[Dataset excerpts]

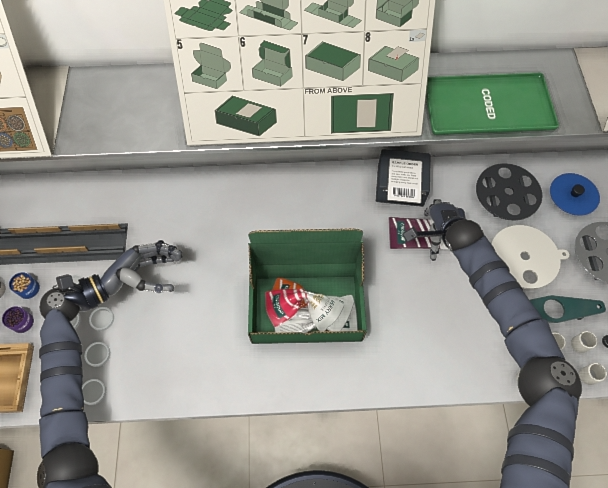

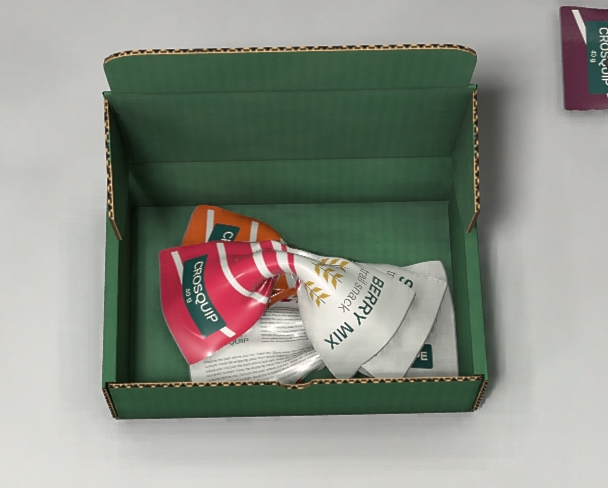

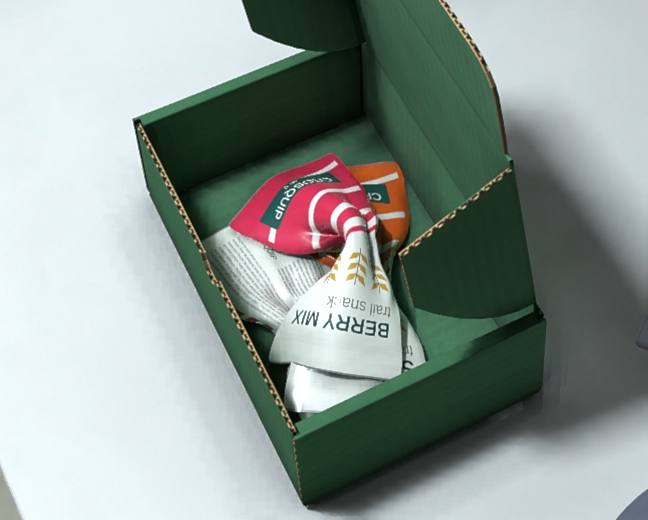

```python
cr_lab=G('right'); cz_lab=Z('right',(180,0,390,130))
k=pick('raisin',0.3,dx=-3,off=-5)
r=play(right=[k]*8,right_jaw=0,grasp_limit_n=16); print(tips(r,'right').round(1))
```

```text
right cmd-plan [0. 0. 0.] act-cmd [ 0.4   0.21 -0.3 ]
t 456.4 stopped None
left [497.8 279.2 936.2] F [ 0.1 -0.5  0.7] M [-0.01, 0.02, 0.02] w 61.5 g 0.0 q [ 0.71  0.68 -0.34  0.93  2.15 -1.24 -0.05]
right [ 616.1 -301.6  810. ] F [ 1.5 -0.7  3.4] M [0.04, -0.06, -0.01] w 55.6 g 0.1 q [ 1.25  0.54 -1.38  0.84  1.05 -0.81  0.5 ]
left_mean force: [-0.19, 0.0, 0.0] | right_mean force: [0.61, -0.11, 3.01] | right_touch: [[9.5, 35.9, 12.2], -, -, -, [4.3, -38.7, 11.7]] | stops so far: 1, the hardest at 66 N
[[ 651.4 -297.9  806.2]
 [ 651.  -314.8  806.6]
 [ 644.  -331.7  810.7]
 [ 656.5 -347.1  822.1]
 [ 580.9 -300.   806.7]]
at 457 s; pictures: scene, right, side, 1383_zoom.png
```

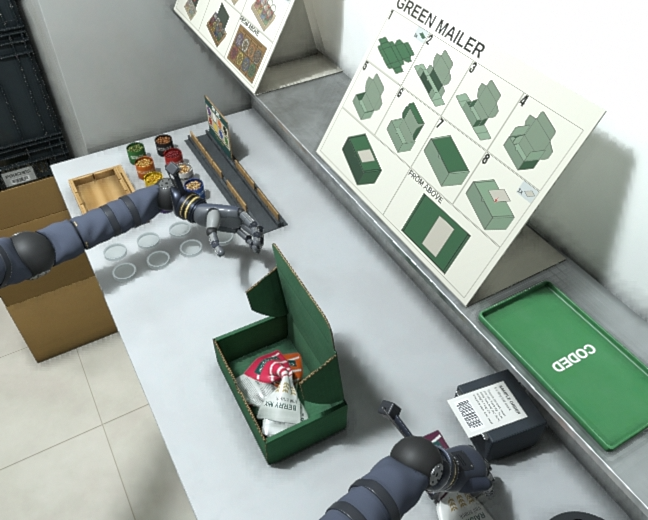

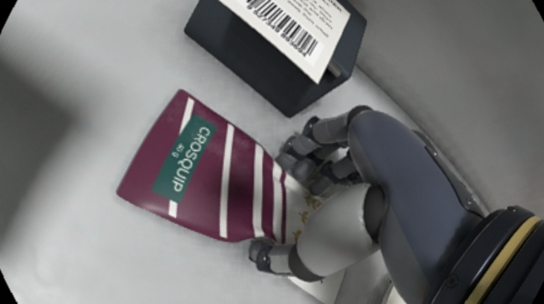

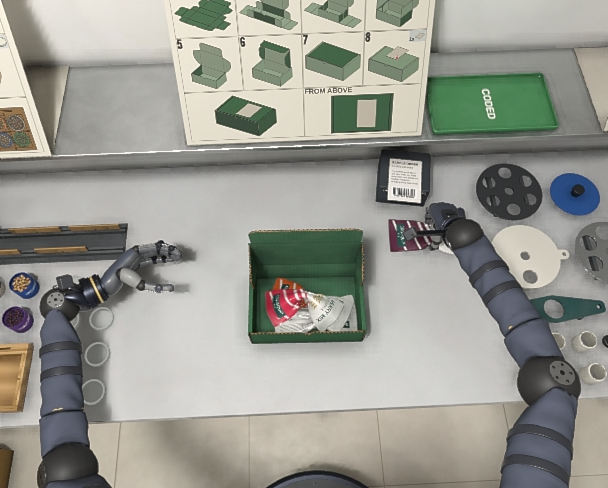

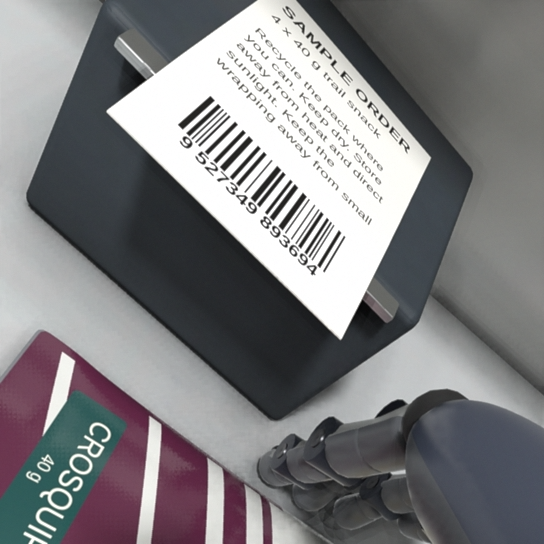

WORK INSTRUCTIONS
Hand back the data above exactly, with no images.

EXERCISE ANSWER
```python
cr_lab=G('right'); cz_lab=Z('right',(180,0,390,130))
k=pick('raisin',0.3,dx=-3,off=-5)
r=play(right=[k]*8,right_jaw=0,grasp_limit_n=16); print(tips(r,'right').round(1))
```

```text
right cmd-plan [0. 0. 0.] act-cmd [ 0.4   0.21 -0.3 ]
t 456.4 stopped None
left [497.8 279.2 936.2] F [ 0.1 -0.5  0.7] M [-0.01, 0.02, 0.02] w 61.5 g 0.0 q [ 0.71  0.68 -0.34  0.93  2.15 -1.24 -0.05]
right [ 616.1 -301.6  810. ] F [ 1.5 -0.7  3.4] M [0.04, -0.06, -0.01] w 55.6 g 0.1 q [ 1.25  0.54 -1.38  0.84  1.05 -0.81  0.5 ]
left_mean force: [-0.19, 0.0, 0.0] | right_mean force: [0.61, -0.11, 3.01] | right_touch: [[9.5, 35.9, 12.2], -, -, -, [4.3, -38.7, 11.7]] | stops so far: 1, the hardest at 66 N
[[ 651.4 -297.9  806.2]
 [ 651.  -314.8  806.6]
 [ 644.  -331.7  810.7]
 [ 656.5 -347.1  822.1]
 [ 580.9 -300.   806.7]]
at 457 s; pictures: scene, right, side, 1383_zoom.png
```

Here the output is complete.